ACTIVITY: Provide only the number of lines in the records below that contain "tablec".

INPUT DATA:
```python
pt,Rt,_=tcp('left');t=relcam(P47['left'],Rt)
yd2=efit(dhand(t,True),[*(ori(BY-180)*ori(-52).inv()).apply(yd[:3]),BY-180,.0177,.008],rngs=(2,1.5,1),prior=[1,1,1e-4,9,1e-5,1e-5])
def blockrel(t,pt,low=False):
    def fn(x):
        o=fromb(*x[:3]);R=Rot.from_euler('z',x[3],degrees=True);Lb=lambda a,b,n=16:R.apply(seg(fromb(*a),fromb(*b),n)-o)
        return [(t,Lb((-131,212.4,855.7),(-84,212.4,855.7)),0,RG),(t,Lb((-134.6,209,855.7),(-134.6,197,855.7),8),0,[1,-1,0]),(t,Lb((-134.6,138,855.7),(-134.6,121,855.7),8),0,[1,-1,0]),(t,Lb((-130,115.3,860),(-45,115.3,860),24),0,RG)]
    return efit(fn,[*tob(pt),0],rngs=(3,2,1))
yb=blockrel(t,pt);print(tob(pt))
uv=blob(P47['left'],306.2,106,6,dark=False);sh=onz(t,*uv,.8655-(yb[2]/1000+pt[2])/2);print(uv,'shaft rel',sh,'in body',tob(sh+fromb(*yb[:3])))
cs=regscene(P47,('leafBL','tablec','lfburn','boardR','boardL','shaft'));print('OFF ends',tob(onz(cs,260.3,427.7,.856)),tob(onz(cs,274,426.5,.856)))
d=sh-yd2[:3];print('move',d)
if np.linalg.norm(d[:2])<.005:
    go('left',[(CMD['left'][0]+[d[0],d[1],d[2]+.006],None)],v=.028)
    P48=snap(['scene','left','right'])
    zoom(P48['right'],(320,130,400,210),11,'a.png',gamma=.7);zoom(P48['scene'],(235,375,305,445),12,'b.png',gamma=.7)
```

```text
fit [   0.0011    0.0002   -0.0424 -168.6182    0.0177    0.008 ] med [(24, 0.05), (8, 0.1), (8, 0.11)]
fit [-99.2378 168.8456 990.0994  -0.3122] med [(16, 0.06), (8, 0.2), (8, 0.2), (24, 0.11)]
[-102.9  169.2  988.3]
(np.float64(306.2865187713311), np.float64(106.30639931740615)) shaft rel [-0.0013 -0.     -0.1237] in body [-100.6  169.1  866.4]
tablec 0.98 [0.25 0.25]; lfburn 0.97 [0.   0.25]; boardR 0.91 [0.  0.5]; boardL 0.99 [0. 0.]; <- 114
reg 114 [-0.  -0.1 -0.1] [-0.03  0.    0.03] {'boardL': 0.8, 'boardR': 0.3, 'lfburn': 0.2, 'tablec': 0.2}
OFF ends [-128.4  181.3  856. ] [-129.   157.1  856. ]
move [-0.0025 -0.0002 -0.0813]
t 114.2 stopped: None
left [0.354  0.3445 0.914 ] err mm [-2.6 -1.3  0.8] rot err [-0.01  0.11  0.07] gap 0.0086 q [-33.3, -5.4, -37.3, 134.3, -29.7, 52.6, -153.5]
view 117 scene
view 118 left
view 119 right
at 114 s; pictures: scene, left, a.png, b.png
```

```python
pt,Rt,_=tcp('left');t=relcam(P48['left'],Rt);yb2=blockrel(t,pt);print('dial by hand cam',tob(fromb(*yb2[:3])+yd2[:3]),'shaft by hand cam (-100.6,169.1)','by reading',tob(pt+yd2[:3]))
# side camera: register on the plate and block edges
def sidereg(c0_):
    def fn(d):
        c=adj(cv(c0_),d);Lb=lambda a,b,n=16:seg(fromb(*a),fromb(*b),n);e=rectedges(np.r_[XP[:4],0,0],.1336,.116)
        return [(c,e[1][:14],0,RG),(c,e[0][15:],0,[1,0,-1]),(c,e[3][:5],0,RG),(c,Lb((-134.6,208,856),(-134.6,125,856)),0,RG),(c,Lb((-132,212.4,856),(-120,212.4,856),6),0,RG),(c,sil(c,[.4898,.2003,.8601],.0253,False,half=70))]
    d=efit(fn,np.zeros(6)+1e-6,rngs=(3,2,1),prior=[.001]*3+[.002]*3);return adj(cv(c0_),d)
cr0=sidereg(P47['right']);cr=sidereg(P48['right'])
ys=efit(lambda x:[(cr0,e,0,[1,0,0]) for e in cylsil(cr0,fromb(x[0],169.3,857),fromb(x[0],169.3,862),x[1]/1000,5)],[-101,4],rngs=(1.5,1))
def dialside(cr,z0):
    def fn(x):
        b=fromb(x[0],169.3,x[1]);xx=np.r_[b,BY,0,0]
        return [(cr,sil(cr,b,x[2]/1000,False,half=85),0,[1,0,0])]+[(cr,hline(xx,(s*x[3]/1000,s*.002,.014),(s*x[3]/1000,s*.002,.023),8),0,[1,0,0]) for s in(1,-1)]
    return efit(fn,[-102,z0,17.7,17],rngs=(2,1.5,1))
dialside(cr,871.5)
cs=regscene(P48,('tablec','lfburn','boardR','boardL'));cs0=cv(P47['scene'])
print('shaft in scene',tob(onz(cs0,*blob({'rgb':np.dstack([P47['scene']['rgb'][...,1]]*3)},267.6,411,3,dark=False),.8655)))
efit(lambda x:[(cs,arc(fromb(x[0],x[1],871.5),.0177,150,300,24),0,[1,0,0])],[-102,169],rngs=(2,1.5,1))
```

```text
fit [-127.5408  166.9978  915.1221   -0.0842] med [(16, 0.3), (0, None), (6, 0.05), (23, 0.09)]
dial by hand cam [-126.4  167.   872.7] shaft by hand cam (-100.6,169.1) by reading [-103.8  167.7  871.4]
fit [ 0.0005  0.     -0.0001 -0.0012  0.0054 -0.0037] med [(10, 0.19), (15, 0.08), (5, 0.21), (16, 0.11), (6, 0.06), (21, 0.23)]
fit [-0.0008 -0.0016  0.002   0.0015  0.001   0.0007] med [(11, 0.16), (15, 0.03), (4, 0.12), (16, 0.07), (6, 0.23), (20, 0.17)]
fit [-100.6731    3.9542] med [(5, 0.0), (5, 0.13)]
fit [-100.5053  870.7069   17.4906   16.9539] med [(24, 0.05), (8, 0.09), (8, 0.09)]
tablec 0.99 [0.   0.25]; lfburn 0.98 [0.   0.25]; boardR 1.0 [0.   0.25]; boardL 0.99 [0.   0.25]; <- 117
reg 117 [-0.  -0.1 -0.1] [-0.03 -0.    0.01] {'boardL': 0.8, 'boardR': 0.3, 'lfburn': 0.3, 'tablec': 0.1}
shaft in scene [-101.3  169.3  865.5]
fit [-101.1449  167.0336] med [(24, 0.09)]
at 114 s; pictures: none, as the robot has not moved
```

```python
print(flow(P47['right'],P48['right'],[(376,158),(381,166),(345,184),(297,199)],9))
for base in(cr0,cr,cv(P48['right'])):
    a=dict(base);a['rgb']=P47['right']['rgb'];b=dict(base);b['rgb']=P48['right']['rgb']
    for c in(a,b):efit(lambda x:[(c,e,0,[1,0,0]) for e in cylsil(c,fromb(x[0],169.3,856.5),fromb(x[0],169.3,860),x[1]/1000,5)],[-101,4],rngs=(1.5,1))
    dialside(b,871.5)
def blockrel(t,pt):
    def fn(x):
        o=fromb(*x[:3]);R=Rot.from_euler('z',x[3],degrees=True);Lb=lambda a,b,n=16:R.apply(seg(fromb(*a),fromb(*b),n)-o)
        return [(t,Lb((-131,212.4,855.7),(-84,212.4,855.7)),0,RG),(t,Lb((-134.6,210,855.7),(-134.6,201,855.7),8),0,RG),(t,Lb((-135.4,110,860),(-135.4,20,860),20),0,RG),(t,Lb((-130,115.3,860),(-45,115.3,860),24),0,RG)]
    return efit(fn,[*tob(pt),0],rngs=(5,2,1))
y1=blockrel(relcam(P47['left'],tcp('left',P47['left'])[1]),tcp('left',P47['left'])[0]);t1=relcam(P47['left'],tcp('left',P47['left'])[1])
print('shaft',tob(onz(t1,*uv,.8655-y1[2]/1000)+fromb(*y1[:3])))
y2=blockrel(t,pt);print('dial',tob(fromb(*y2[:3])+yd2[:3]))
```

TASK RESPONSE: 6